EDIT: Thanks for the replies. TIL.



No they have a rate that adjusts to match inflation. So after 10 years you will have exactly the same amount as you started with in real dollars (actually less because of taxes...)


> that works out to about $500 after taxes in a year.

https://www.thebalance.com/tax-advantages-of-series-i-saving...

1) No state tax on I-bonds

2) You can defer and pay tax on the interest only when you sell the bonds (which means you can time the sale to when you have lower income)

> or do they retain the 8% for however long you hold the bond?

No, the interest rate is updated every 6 months, see the sibling comment.


The bonds last up to 30 years, and you can buy the yearly max every year regardless of how much you own. However, they do not have a fixed interest rate. Every 6 months, the rate is set to match inflation.


The interest rate gets changed every 6 months depending on the CPI. The $10k limit is per year - so if you hold on to those bonds you can potentially have $300k invested in total.

As the parent comment stated - this isn't meant to get anyone rich. This is the government providing a service that allows (working-class) individuals to keep a rainy-day fund relatively insulated from risk. If you're able to save more than 10k per year, you're not the primary target for this service.

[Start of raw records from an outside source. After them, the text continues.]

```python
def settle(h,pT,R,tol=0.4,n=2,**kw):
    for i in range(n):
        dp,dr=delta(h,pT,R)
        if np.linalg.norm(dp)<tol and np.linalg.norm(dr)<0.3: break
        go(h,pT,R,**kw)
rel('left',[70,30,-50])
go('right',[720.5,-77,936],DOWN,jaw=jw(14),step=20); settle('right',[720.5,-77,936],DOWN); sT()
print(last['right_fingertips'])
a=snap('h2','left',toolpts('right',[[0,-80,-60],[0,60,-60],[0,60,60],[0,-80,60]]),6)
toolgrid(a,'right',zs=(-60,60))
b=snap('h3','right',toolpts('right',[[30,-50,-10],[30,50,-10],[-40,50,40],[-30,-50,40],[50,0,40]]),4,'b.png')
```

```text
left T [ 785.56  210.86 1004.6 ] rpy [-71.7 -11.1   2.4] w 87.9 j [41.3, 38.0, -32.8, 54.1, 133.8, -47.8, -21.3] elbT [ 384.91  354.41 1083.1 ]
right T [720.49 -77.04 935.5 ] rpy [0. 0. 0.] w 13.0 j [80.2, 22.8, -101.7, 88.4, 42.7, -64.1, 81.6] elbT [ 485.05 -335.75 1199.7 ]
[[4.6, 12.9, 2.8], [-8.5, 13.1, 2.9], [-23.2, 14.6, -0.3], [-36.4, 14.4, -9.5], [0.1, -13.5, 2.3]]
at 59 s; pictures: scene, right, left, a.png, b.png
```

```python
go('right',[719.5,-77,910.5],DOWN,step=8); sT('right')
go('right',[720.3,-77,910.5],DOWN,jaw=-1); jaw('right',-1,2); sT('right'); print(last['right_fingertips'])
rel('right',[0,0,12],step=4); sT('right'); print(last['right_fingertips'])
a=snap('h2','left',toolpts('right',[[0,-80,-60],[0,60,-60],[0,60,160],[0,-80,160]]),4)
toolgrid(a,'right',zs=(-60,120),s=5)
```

The second one (but in theory it is still that same purchasing power since it is keeping with inflation).

There's some rules on if you cash out before 5 years (you give up the last 3 months of interest) and you MUST hold for 12 months.

You can ladder them too and have different amounts / times of purchase.

I like it for planned emergency funds that would otherwise be cash, ladder into it so you always have your EF available.


“Not a whole heck of a lot” but at virtually zero risk. This is for the portion of your portfolio that you don’t risk at all.